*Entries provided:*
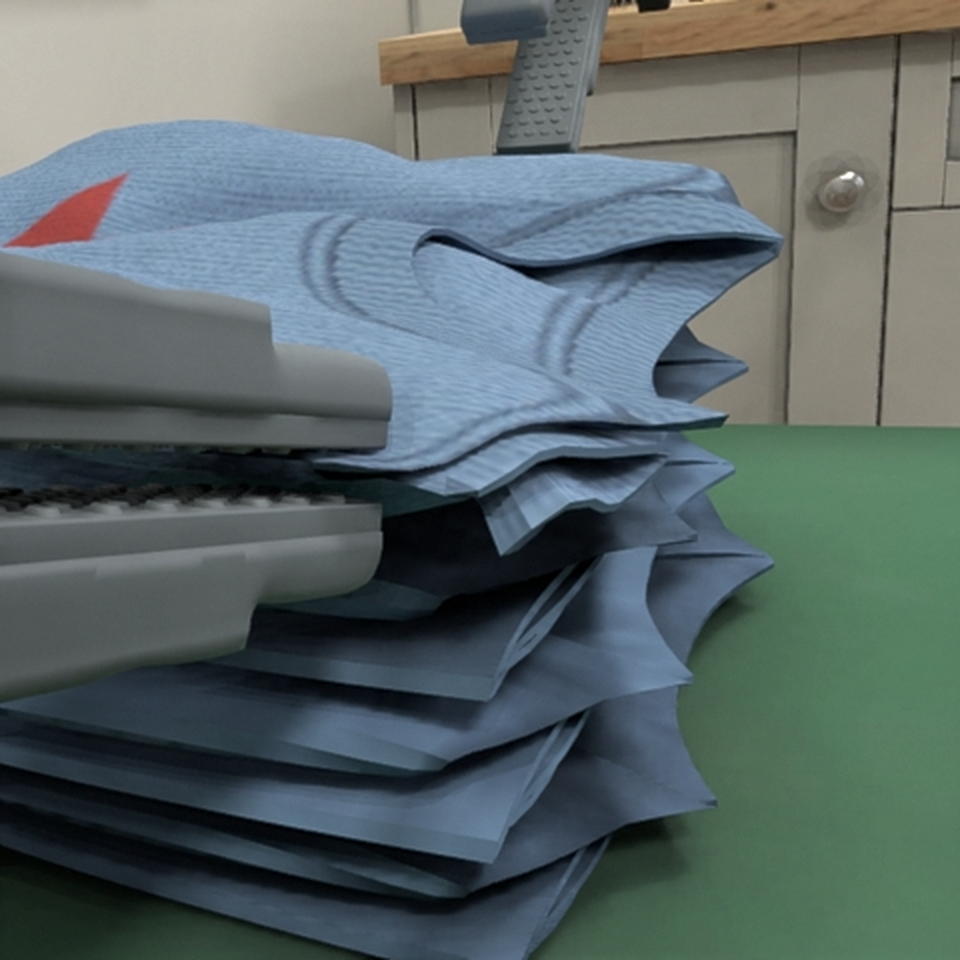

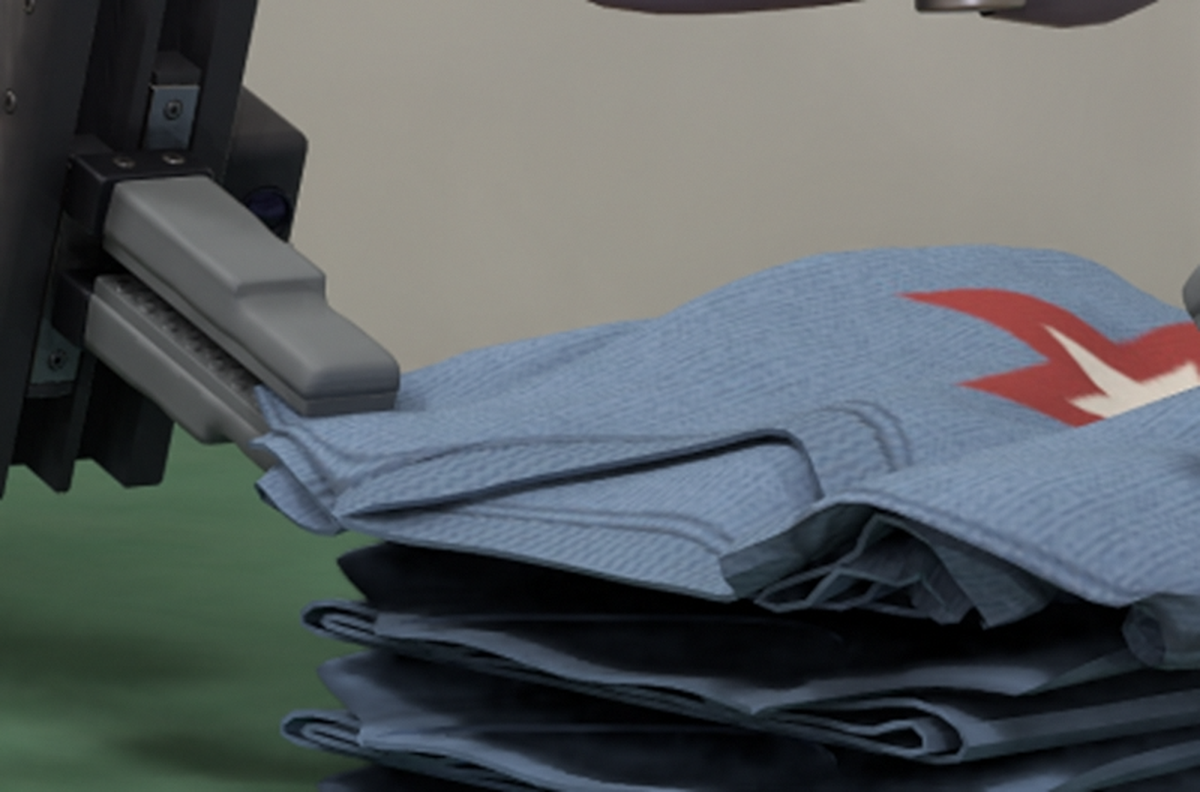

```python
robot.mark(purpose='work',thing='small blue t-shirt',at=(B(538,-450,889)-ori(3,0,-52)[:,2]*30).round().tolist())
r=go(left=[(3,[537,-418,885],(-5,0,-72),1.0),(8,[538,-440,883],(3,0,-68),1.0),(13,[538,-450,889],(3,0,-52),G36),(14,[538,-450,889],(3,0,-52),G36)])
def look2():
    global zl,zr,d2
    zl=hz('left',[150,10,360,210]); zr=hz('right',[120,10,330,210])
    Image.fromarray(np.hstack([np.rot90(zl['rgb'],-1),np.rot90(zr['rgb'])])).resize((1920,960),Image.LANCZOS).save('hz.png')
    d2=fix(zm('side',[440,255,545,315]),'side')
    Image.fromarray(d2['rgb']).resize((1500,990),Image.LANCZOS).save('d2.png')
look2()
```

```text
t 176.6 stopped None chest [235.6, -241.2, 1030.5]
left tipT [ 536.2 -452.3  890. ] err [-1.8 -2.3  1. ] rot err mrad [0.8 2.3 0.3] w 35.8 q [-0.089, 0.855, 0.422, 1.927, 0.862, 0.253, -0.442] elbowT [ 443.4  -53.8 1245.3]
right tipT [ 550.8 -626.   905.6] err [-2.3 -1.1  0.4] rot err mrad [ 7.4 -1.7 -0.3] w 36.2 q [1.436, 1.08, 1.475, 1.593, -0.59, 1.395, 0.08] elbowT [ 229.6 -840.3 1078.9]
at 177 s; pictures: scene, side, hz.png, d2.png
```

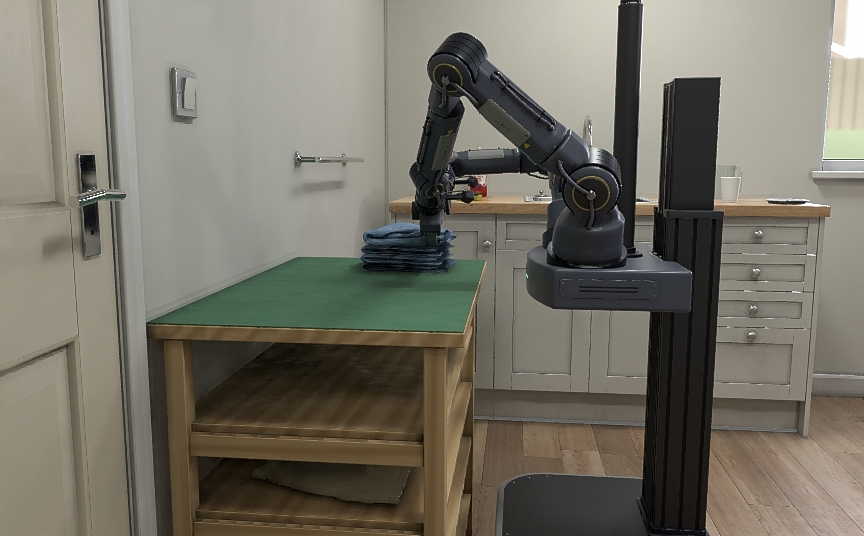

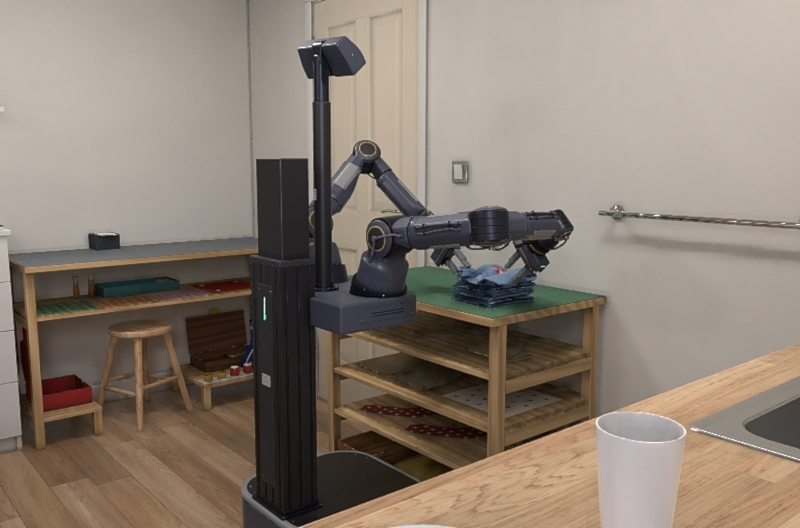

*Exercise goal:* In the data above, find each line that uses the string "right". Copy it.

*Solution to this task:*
    zl=hz('left',[150,10,360,210]); zr=hz('right',[120,10,330,210])
right tipT [ 550.8 -626.   905.6] err [-2.3 -1.1  0.4] rot err mrad [ 7.4 -1.7 -0.3] w 36.2 q [1.436, 1.08, 1.475, 1.593, -0.59, 1.395, 0.08] elbowT [ 229.6 -840.3 1078.9]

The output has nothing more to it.